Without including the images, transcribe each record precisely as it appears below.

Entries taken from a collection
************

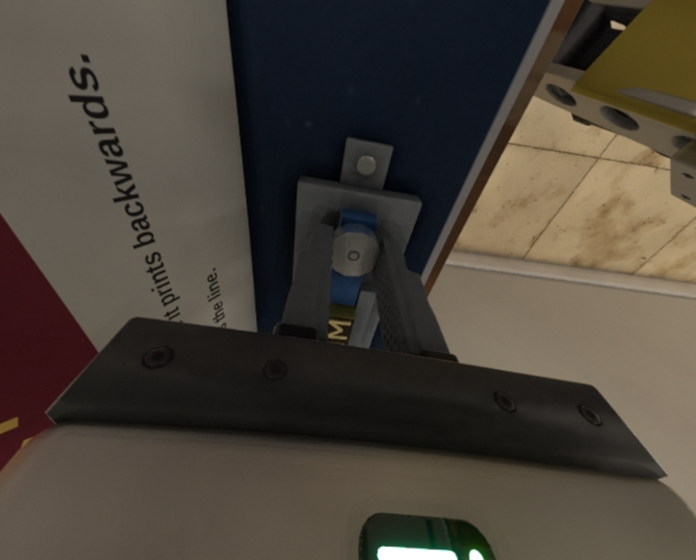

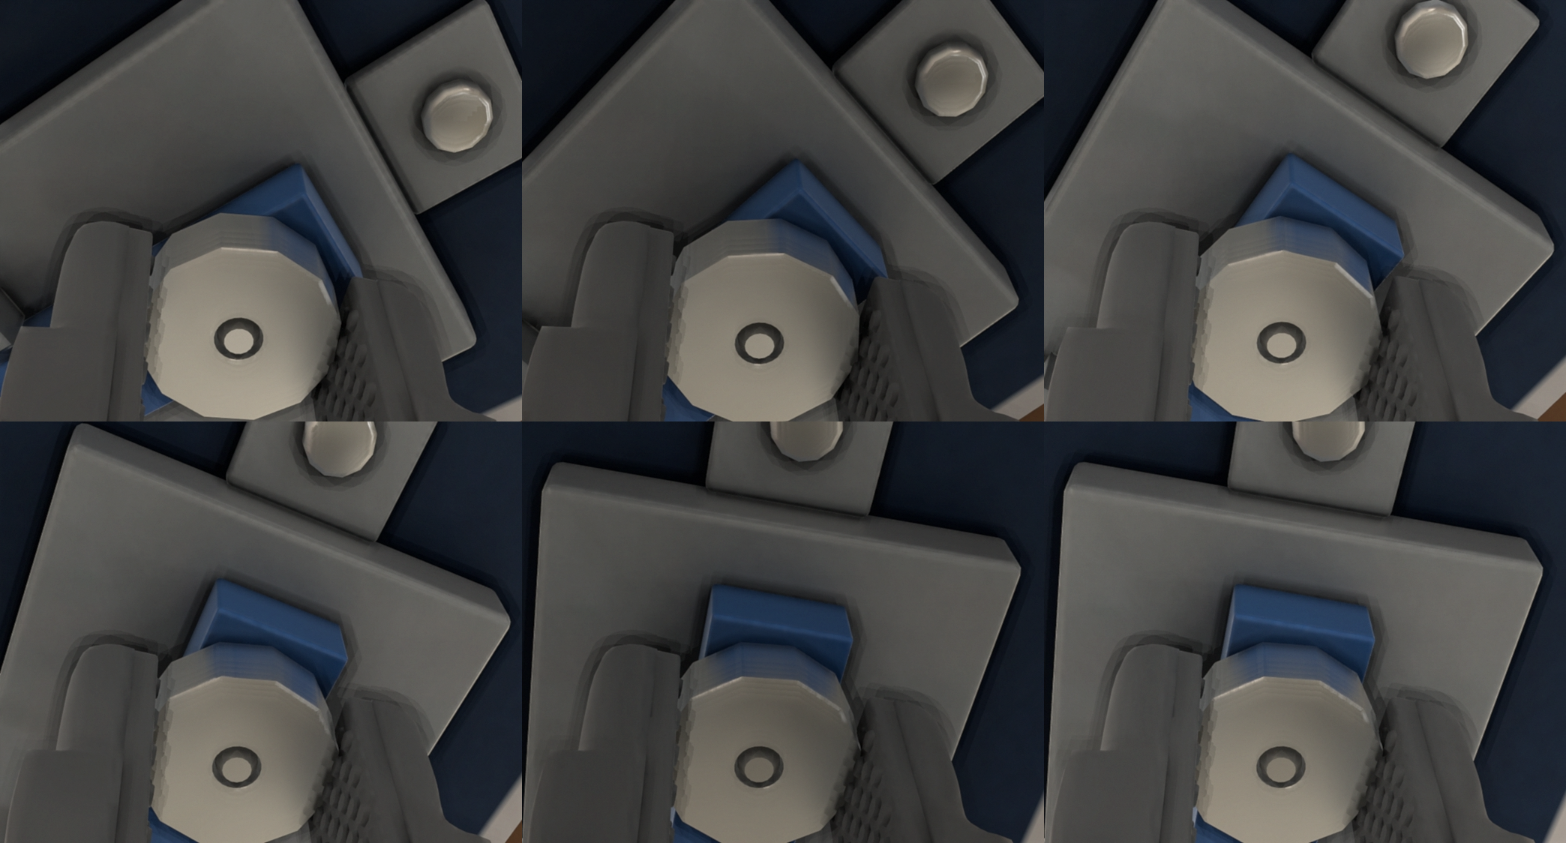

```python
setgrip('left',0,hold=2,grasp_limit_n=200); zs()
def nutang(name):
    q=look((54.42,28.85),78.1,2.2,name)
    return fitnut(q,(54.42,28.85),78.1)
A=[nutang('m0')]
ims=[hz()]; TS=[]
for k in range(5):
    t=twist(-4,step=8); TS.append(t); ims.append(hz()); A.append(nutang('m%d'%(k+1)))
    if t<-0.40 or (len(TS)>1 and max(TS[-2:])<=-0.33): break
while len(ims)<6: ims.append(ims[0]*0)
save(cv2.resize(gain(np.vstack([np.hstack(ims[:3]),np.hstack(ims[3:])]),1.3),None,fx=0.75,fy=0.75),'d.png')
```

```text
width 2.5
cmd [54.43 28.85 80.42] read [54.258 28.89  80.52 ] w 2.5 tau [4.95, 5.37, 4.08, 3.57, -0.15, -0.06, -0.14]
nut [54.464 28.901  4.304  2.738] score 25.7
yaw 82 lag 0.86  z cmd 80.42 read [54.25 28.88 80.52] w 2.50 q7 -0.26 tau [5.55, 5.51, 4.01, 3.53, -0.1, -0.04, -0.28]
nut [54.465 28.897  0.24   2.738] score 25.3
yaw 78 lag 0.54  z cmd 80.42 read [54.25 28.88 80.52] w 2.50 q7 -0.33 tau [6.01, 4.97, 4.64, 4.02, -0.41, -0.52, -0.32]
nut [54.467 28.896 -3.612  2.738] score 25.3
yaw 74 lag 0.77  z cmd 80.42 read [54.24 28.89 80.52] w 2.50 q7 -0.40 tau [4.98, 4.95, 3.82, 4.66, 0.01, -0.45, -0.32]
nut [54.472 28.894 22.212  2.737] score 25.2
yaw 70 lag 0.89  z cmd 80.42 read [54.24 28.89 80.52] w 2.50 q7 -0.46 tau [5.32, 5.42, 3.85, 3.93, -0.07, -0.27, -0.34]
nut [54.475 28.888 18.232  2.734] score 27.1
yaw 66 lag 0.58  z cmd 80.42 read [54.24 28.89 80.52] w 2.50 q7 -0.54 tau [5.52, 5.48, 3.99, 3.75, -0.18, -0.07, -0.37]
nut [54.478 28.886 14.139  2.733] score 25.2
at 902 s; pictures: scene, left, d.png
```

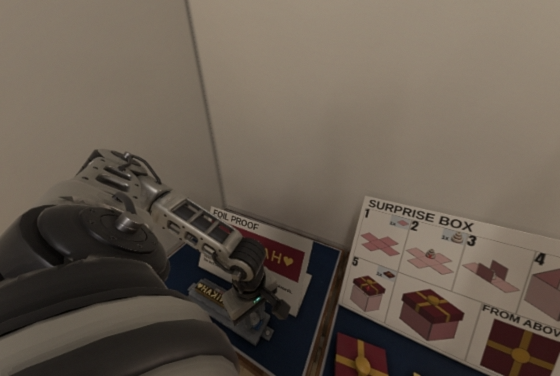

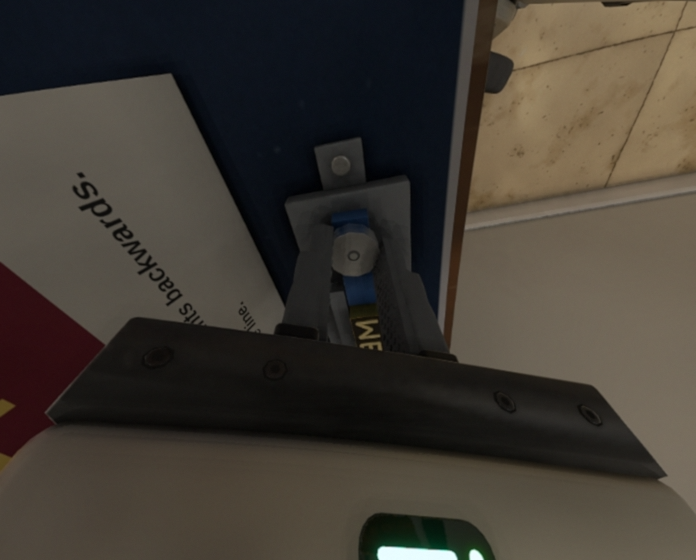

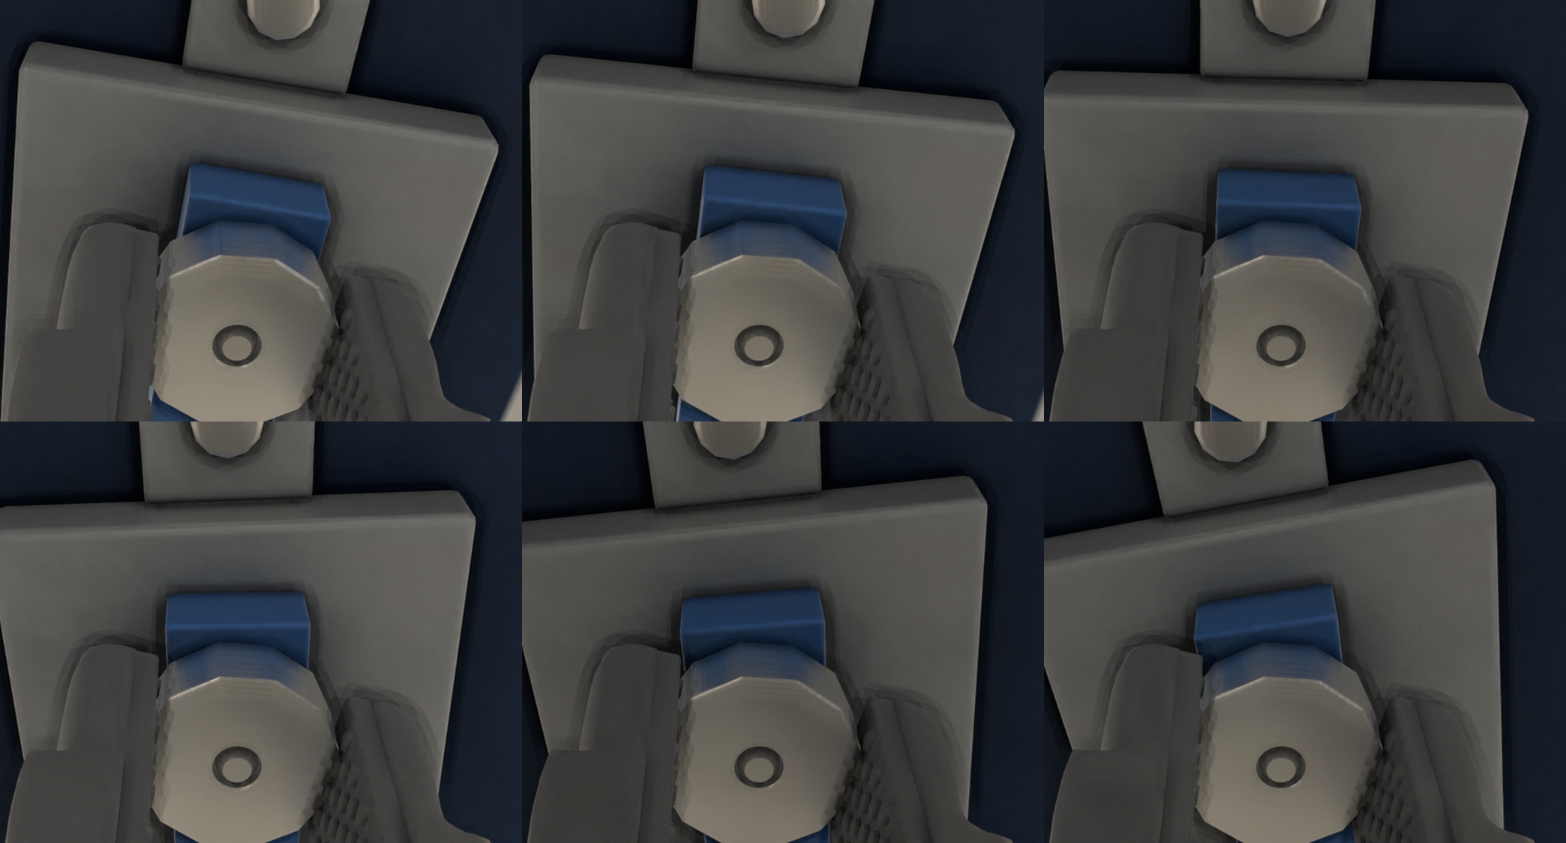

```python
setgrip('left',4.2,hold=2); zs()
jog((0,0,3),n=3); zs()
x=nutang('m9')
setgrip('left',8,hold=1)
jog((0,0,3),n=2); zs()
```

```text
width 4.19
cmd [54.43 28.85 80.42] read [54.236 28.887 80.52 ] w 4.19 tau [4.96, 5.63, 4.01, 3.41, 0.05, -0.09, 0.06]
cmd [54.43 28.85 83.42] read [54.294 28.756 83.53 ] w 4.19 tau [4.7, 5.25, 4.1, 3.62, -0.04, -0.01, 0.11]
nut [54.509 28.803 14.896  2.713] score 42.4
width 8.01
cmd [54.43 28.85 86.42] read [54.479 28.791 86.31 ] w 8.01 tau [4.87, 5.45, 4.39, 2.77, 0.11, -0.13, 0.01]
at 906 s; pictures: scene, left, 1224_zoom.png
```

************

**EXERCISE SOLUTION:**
```python
setgrip('left',0,hold=2,grasp_limit_n=200); zs()
def nutang(name):
    q=look((54.42,28.85),78.1,2.2,name)
    return fitnut(q,(54.42,28.85),78.1)
A=[nutang('m0')]
ims=[hz()]; TS=[]
for k in range(5):
    t=twist(-4,step=8); TS.append(t); ims.append(hz()); A.append(nutang('m%d'%(k+1)))
    if t<-0.40 or (len(TS)>1 and max(TS[-2:])<=-0.33): break
while len(ims)<6: ims.append(ims[0]*0)
save(cv2.resize(gain(np.vstack([np.hstack(ims[:3]),np.hstack(ims[3:])]),1.3),None,fx=0.75,fy=0.75),'d.png')
```

```text
width 2.5
cmd [54.43 28.85 80.42] read [54.258 28.89  80.52 ] w 2.5 tau [4.95, 5.37, 4.08, 3.57, -0.15, -0.06, -0.14]
nut [54.464 28.901  4.304  2.738] score 25.7
yaw 82 lag 0.86  z cmd 80.42 read [54.25 28.88 80.52] w 2.50 q7 -0.26 tau [5.55, 5.51, 4.01, 3.53, -0.1, -0.04, -0.28]
nut [54.465 28.897  0.24   2.738] score 25.3
yaw 78 lag 0.54  z cmd 80.42 read [54.25 28.88 80.52] w 2.50 q7 -0.33 tau [6.01, 4.97, 4.64, 4.02, -0.41, -0.52, -0.32]
nut [54.467 28.896 -3.612  2.738] score 25.3
yaw 74 lag 0.77  z cmd 80.42 read [54.24 28.89 80.52] w 2.50 q7 -0.40 tau [4.98, 4.95, 3.82, 4.66, 0.01, -0.45, -0.32]
nut [54.472 28.894 22.212  2.737] score 25.2
yaw 70 lag 0.89  z cmd 80.42 read [54.24 28.89 80.52] w 2.50 q7 -0.46 tau [5.32, 5.42, 3.85, 3.93, -0.07, -0.27, -0.34]
nut [54.475 28.888 18.232  2.734] score 27.1
yaw 66 lag 0.58  z cmd 80.42 read [54.24 28.89 80.52] w 2.50 q7 -0.54 tau [5.52, 5.48, 3.99, 3.75, -0.18, -0.07, -0.37]
nut [54.478 28.886 14.139  2.733] score 25.2
at 902 s; pictures: scene, left, d.png
```




```python
setgrip('left',4.2,hold=2); zs()
jog((0,0,3),n=3); zs()
x=nutang('m9')
setgrip('left',8,hold=1)
jog((0,0,3),n=2); zs()
```

```text
width 4.19
cmd [54.43 28.85 80.42] read [54.236 28.887 80.52 ] w 4.19 tau [4.96, 5.63, 4.01, 3.41, 0.05, -0.09, 0.06]
cmd [54.43 28.85 83.42] read [54.294 28.756 83.53 ] w 4.19 tau [4.7, 5.25, 4.1, 3.62, -0.04, -0.01, 0.11]
nut [54.509 28.803 14.896  2.713] score 42.4
width 8.01
cmd [54.43 28.85 86.42] read [54.479 28.791 86.31 ] w 8.01 tau [4.87, 5.45, 4.39, 2.77, 0.11, -0.13, 0.01]
at 906 s; pictures: scene, left, 1224_zoom.png
```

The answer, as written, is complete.